Our company is laser focused on B2B customer experience because it is at the heart of nearly everything we do. Not only do we continue to pioneer the leading edge of customer experience training, we embrace a model of continuous improvement for delivering and nurturing unparalleled customer experience to each of the organizations we partner with.
Here is our expanded view of the definition of customer experience that includes two key hallmarks of our training work, a focus on relationships and a focus on your future:
Definition of Next-Level B2B Customer Experience | Global Partners Training
B2B Customer Experience — The overall relationship that a customer has with your organization, built upon the sum of all of your interactions with that customer and including an awareness by the customer that you are committed to understanding their most important business objectives and focused on contributing to their current and future success.
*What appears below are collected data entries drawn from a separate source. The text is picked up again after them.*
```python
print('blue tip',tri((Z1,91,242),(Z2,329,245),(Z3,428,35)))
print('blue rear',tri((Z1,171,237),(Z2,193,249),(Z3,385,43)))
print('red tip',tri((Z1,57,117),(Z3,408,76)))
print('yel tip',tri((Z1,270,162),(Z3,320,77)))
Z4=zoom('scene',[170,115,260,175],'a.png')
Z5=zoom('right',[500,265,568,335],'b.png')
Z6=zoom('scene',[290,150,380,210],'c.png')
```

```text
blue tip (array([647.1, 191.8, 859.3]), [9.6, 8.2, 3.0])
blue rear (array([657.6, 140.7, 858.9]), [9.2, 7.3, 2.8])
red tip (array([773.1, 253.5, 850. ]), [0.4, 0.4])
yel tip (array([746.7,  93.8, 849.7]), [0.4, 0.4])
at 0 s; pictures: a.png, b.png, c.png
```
Why Prioritizing Customer Experience Is So Essential Today
Let’s start with the basics. It doesn’t take a Harvard MBA to understand that engendering overwhelming positive customer experience:
- Improves customer retention
- Improves customer satisfaction
- Improves potential for upselling and cross-selling
- Improves the likelihood of building new business through positive word of mouth
A quick look some revealing statistics validate the idea that customer experience is more important than ever. For example digital marketing giant HubSpot reports that:
- More than 80% of companies who prioritize customer experience are reporting an increase in revenue.
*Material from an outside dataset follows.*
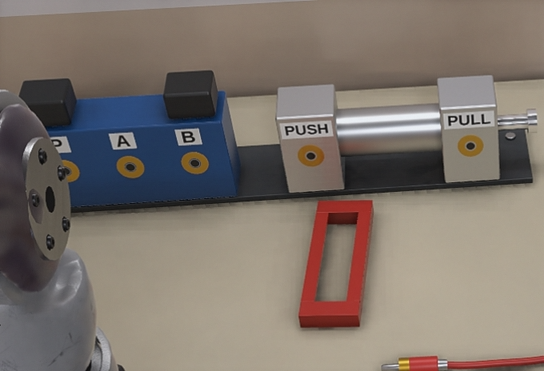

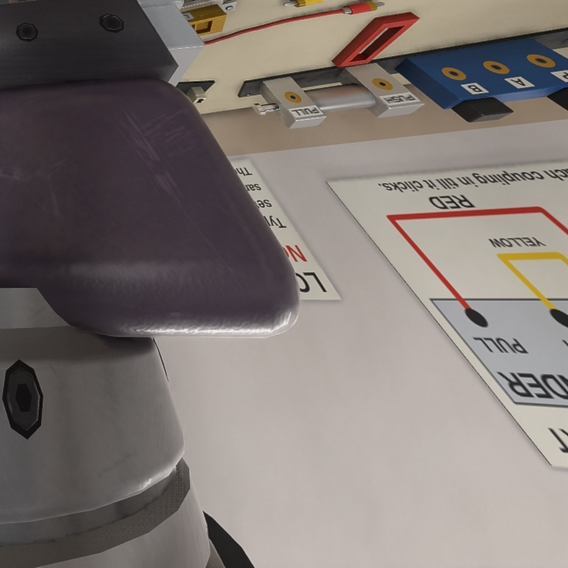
- 76% of customers expect companies to understand their needs.
- Customers will spend 17% more for a good experience.
- Customer-centric companies are 60% more profitable than companies that aren’t.
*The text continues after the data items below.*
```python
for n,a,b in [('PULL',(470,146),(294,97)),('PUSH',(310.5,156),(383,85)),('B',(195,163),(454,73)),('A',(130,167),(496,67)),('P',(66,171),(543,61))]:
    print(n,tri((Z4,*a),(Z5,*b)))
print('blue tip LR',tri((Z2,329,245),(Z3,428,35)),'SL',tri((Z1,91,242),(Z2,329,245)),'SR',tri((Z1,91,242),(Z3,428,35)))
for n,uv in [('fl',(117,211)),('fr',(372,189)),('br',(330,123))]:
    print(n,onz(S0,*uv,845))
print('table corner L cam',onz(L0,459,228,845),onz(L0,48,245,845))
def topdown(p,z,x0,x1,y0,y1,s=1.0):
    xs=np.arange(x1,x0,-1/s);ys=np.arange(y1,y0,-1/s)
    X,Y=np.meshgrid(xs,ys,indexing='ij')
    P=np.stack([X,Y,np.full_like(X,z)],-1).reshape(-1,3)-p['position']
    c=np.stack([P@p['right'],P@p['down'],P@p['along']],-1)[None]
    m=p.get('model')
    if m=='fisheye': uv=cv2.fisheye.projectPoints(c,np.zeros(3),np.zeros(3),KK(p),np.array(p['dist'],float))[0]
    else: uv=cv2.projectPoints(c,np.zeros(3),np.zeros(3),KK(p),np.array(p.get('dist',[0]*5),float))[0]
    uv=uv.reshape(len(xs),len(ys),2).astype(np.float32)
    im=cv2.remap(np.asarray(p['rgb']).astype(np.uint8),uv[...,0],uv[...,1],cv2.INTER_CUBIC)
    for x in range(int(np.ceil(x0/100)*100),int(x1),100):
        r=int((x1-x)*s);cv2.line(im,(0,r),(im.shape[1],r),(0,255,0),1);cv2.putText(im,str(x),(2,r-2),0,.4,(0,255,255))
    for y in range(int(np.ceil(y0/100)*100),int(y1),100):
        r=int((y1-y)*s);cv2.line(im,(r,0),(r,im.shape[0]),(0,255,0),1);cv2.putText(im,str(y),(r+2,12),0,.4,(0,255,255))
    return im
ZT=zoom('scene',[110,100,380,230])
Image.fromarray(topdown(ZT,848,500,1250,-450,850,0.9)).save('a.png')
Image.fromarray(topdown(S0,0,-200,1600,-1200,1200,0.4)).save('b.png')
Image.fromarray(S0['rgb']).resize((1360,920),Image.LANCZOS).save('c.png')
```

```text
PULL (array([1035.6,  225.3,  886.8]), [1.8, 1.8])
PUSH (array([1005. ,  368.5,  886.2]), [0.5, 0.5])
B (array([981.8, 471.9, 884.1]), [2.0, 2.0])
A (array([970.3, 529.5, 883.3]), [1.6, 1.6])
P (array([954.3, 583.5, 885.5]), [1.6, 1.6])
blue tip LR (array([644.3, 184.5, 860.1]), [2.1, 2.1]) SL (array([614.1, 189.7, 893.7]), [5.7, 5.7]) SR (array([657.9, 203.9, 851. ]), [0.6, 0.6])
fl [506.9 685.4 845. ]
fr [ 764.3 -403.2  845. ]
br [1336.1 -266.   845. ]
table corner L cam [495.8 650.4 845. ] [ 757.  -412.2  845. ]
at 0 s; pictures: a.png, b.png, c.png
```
- $1.6 trillion is lost each year due to poor customer service.
Prioritizing next-level B2B customer experience offers countless benefits to nearly all companies today. Perhaps most significantly, it builds a foundation to work with your most important customers to reimagine the business relationship by agreeing upon goals that are win-win for both parties.
Related article: 4 Key Trends for Service and Support Organizations
Key Elements of Building Positive B2B Customer Experience
Creating the next-level B2B customer experience that is at the heart of transforming the typical provider-customer connection into a long-term, win-win relationship requires focused effort and cultural change, especially on the part of the product/services provider — change that involves an ongoing commitment to better understanding each customer’s Big Picture.
Our experience has shown that the best way to bring about this type of cultural shift is through in-depth customer experience training that emphasizes the following points and enhances the ability of key employees to develop deeper connections with customers.
Importance of understanding customer pain points
Helping customers solve challenging pain points is high on the list of things that generate positive customer experience. But this goes well beyond simply fixing something that’s broken. And truly understanding a customer’s most significant pain points is easier said than done.
That is why it is so valuable to train employees who are most frequently in close contact with customers to not only resolve immediate issues or problems, but to embrace every touch point as an opportunity to delight the customer and learn more about their most important needs and goals.
Loyalty as key to driving long-term business success
Every business wants to develop loyal customers. Focusing more closely on each customer’s big-picture needs helps accomplish this as well. After all, one key to nurturing relationships that result in loyal customers is to not only solve the customer’s current needs, but to know them well enough to anticipate future needs as well.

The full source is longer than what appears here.